Парень фыркнул от смеха. А я не улавливаю смысл его слов. Его рубаха пахнет совсем по другому. Из какой она ткани, не пойму! Серая с орнаментом. Не вижу орнамент. А тело пахнет мужским потом. Здоровым таким, в меру вонючим. Завидую? Нет, я просто хочу умереть. Плевать мне на их тела, на их письки, сиськи. Провалитесь вы все к чертовой матери!
— Дед, дед, ты живой! — этот проклятый метис трогает моё лицо. — Ты не пугайся! Ты мне брат, я твой брат, все мы братья. У нас тут земля чуть поменьше, чем у вас. Тебе покажут карту нашей земли. Вы её зовете просто землей, но мы то знаем, что есть две земли и между ними остов. Поэтому, дед, запоминай сразу: наша планета называется Калла. Мы как бы другой народ: помесь с вашим. А язык у нас — ваш. Представляешь как прикольно! Ваши с самых древних времен к нам прыгали. Уже и не отличишь — кто какого роду племени! Вот наши предки и решили, для удобства прыгунов, взять ваш язык. Представляешь, какая у нас тут смесь жуткая!
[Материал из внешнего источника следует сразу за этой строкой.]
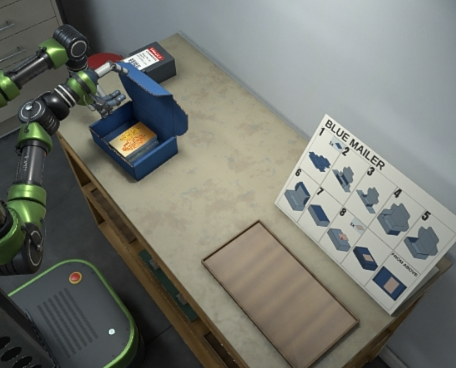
Да ты не переживай, тут всё то же самое. Только нам воевать друг с другом смысла нет. Пока всех ваших прыгунов подберешь, вот и день прошел! Ха-ха-ха-ха! Шучу!
Метис весело заржал. Растревожил он меня, старика. Я открыл глаза. Впереди виднелись высокие и красные крыши домов, остроконечные башни, флаги.
— Вон она, моя деревня! — с гордостью указал парень. — Это сигнальная система для ваших шалунов. Ну чтобы издалека человеческое жильё видно было.
Мне все равно. Я знаю, что я пленник.
— Будем жить, деду! — выдохнул рыжеволосый. — Вот мы и дома. Держись!
Яркий размалеванный поселок медленно надвигался. Он пугал своей вышиной. А под ногами парня вдруг захлюпало болотце. Я забеспокоился, задрожал даже.
«Ах ты, старый хрыч! — сказал я сам себе мысленно. — Обосрался, от страха обосрался. Жить хочешь, поди?»